The Media's
Influence on Female Body Image
Part 2 of 4
Here are examples of images before and after computer editing
In the images shown above a real woman has become a cyber woman. Computer animation in the past lacked the ability to create and show detail, which resulted in computer generated women being too perfect, i.e. they lacked wrinkles and blemishes. They looked obviously fake. Today, we remove the details from images to create perfection. The imperfect has now become perfect, the desired. Open the latest copy of any popular magazine and look at the women in the advertisements. Do you see wrinkles or blemishes, or is their skin and shape "unnaturally perfect"? If you buy and use the products they endorse will you be just as perfect as they are, can you be as perfect as they appear to be?
The following images allow us to compare how this woman sees herself when she looks in a mirror versus how we see her in the media. Which images more accurately represent what you see when you look in a mirror? Will you ever resemble her media image?
Would the Real Madonna Please Standup!
In the image shown on the right, more than a little photo manipulation has been used to sell a product. Will the product deliver the advertised results? Does Madonna actually use their product, or have they merely paid for the rights to use her image? Has she even seen the advertisement? Doesn't Madonna look like a mannequin in the altered image; too perfect? Do you want to look like a mannequin, or a real woman?
If this is how the public perceives you, would you perhaps be motivated to undergo plastic surgery? I don't know that Madonna has or would have plastic surgery, I am simply making a point. If you idolize her, what would you be willing to do to be just like her? What does it do to your self esteem if you aren't as perfect as she appears to be? What is the price for being a "material girl?"
Misrepresented Role Models
The publishing and movie industries are less than subtle about altering the appearance of the women that adorn their magazines covers and movie posters, as demonstrated in the following examples.

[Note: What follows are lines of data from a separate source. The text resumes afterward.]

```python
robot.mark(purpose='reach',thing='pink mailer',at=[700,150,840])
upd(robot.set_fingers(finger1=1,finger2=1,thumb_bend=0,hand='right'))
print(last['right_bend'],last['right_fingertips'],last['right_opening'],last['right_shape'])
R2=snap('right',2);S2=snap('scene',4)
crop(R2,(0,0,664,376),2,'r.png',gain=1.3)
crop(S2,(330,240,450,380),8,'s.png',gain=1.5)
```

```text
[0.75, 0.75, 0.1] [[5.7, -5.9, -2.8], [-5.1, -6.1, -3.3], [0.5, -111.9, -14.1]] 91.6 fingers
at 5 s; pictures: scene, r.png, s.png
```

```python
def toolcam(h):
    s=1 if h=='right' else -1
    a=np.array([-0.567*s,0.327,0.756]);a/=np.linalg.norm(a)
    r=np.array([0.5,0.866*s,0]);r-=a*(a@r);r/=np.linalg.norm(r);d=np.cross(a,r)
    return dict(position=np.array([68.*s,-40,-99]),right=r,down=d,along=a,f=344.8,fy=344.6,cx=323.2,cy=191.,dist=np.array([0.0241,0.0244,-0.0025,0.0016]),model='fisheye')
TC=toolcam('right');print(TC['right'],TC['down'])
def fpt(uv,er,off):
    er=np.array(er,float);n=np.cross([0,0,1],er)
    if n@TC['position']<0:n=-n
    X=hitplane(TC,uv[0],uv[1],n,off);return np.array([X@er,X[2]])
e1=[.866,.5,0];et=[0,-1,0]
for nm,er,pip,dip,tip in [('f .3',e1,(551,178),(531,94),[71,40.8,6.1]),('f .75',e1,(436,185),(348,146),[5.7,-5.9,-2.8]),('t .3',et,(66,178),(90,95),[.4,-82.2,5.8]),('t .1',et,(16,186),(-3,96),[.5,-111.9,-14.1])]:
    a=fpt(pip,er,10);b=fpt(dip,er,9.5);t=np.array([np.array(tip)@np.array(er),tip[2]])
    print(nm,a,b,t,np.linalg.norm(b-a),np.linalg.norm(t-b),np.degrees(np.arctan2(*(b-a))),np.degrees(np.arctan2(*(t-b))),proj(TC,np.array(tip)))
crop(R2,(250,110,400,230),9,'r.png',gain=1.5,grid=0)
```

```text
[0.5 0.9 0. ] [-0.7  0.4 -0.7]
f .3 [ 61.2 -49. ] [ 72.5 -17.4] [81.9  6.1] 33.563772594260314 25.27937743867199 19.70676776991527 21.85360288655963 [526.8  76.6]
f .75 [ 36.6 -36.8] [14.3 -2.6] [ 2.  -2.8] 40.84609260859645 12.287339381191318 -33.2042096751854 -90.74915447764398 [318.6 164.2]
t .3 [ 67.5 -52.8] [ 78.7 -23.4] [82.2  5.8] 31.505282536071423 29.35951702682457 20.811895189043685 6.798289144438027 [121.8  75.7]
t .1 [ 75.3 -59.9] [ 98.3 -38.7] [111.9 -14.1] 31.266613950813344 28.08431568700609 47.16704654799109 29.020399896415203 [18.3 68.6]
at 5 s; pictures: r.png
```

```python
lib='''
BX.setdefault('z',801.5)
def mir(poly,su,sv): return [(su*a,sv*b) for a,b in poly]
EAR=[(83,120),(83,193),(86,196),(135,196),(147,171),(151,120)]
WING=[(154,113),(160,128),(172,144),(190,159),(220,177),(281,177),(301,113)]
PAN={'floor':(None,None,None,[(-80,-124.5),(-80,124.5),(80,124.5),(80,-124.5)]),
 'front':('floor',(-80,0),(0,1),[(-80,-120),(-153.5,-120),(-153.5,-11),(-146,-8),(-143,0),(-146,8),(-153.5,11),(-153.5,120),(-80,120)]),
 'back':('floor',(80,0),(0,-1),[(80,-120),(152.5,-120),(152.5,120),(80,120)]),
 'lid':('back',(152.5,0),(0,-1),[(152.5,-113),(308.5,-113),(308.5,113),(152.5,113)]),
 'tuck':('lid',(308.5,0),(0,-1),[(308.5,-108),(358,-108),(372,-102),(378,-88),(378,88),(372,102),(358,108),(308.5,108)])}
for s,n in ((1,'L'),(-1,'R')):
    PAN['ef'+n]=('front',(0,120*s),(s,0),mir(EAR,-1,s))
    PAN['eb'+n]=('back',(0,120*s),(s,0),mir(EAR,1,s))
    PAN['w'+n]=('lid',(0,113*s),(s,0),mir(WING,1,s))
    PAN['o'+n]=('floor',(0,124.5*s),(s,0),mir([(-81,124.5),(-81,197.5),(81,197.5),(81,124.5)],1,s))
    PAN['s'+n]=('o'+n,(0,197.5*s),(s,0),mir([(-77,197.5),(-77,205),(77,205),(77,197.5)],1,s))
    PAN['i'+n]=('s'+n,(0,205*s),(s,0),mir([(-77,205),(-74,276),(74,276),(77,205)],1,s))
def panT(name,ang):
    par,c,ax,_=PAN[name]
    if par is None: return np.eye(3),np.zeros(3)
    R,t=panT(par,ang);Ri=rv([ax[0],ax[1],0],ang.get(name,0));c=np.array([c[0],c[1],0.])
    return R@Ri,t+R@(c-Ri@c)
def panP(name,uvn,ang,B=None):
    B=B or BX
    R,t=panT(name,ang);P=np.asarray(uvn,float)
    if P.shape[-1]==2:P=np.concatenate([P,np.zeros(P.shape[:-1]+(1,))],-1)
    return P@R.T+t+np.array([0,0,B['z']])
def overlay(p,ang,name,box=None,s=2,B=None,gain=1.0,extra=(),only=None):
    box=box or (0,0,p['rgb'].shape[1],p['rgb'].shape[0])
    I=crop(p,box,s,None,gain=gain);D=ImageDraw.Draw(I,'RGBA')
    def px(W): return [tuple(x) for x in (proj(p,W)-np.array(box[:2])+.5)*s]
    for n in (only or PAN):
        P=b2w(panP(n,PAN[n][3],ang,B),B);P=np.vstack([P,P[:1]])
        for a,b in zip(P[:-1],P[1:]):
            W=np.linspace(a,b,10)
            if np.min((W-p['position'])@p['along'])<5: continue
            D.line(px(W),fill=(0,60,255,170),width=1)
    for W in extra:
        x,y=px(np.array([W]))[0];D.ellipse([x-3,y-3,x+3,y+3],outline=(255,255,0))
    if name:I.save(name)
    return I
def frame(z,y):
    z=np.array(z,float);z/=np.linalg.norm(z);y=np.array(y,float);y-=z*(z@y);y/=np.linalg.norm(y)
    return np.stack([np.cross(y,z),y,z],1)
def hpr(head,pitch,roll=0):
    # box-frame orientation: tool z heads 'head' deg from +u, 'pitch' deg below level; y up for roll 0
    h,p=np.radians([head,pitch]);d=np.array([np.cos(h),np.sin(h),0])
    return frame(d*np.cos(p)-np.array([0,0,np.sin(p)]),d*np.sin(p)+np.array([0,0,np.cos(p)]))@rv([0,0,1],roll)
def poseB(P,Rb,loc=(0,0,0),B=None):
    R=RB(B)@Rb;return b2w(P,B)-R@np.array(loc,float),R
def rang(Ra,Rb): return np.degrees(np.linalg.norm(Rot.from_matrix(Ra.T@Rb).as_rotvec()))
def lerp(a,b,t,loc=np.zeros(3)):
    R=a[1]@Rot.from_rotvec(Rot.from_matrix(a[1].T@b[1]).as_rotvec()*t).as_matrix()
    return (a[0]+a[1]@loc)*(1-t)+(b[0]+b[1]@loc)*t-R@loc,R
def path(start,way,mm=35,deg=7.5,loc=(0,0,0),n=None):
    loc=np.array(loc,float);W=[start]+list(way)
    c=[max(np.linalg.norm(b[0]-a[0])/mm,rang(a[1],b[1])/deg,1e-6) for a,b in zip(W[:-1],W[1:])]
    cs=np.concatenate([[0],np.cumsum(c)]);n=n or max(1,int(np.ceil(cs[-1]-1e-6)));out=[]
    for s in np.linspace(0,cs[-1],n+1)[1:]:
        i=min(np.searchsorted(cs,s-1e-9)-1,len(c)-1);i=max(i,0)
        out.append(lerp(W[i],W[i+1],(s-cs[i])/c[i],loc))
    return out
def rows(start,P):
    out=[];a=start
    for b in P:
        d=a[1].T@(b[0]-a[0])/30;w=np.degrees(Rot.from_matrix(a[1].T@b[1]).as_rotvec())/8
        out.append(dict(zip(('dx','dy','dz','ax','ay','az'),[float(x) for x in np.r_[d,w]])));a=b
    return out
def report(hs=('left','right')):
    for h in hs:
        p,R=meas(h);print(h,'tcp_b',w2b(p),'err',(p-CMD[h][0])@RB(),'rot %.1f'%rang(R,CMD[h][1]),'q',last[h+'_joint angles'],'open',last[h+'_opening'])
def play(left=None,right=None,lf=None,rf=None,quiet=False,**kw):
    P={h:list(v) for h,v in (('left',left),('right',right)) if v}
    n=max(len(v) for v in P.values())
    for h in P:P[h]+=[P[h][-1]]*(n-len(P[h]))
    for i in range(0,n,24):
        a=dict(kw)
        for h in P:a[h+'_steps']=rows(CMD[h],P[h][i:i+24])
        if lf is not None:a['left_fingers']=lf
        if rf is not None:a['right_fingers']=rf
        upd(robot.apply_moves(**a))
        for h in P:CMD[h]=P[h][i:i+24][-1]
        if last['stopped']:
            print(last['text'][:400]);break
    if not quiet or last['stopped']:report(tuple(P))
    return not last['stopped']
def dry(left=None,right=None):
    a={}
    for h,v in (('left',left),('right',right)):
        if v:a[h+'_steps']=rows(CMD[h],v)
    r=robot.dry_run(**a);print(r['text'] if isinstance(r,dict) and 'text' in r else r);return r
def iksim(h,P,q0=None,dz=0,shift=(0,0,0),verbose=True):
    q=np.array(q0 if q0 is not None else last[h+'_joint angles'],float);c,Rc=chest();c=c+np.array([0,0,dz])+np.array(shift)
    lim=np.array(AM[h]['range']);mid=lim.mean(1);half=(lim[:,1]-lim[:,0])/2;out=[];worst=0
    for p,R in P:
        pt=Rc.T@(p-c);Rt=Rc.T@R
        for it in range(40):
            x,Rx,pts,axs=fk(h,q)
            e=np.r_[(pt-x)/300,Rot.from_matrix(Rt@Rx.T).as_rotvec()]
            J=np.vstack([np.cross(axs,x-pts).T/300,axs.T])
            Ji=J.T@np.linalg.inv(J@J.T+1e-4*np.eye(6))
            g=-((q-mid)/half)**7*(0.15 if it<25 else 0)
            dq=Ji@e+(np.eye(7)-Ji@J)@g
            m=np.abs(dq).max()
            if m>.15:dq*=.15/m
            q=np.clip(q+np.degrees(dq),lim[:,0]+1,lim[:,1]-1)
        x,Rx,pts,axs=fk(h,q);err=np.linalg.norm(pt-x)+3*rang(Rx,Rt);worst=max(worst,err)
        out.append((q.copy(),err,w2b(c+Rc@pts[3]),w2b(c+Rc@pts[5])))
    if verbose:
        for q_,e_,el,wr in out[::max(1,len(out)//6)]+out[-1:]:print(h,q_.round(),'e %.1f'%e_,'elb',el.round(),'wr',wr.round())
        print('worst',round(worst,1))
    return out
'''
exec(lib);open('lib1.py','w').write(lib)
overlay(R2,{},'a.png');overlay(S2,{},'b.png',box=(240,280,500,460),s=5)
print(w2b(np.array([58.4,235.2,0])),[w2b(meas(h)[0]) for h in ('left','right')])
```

Despite Keira Knightley's popularity and fame the media in the United States hinders her ability to be a positive role model for teenage girls and adult women with equally small breasts.
"Keira Knightley is furious because her breasts are always made bigger on American movie posters.
"The 'Pirates of the Caribbean' star, who has always insisted she is happy with her modest assets, says she is sick of seeing herself on the front cover of magazines and in ads with digitally blown up boobs.
"She said: "I don't have any t**s, so I can't show cleavage. But you're not actually allowed to be on a magazine cover in the US without at least a C cup because it turns people off.
"Apparently they have done market research and found that women want to see no less than a C cup on other women. Isn't that crazy? So they make my t**s bigger."
"The 21-year-old actress' chest was famously enlarged for the 'King Arthur' posters, in which she played Guinevere.
"Keira said: "Those things certainly weren't mine. I remember we had an interesting discussion when they said, 'We want to make them slightly larger and you'll get approval', and I was like. 'Okay, fine. I honestly don't give a s**t'." (Bang Showbiz)"
The article quoted above was originally published on July 14, 2006. Source
In reality the size of Keira's breasts is somewhere between the two extremes shown above. In the photo on the left her breasts have been compressed by her costume and on the right they are digitally enhanced. The three images shown below more accurately reveal the size of her breasts, though I believe she is below her ideal weight in these images, which may result in her breasts being smaller than they otherwise would be. Despite the small size of her breasts I believe she looks surprisingly buxom in a series of video captures from one of her films, during which she revealed her bare breasts. The apparent size of a woman's breasts is greatly dependent on how they are presented to the viewer.
Another thing to note about the modified image is, even as skinny as Keira is, they altered her stomach as well. Observe in the altered image how the strips of leather in front of her abdomen angle to the right, while in the original they angle to the left, and her stomach does the same in each. Is this an achievable example to idolize and follow?
Here is a second example involving Emma Watson, the actress who plays Hermione Granger in the Harry Potter movie series. Note how her right breast has been slightly enlarged in the image shown on the right.
Shown below is how she truly looked at the beginning of 2008:
Why is it that movie producers are more than willing to cast teenage girls and adult women with small breasts in their movies, and the public is equally willing to go see them, yet the advertising community says these women don't receive the public's "approval?" Why do we frequently see actresses with small and even tiny breasts in scenes featuring nudity, and celebrity image databases feature these same women, if no one wants to see them and their modest breasts? Doesn't the popularity of Goldie Hawn, and her daughter Kate Hudson, over the past 40 years stand in stark contrast to their claim?


Despite Kate's beauty and popularity she too was electronically enhanced in a 2008 promotional movie poster for the film Fool's Gold.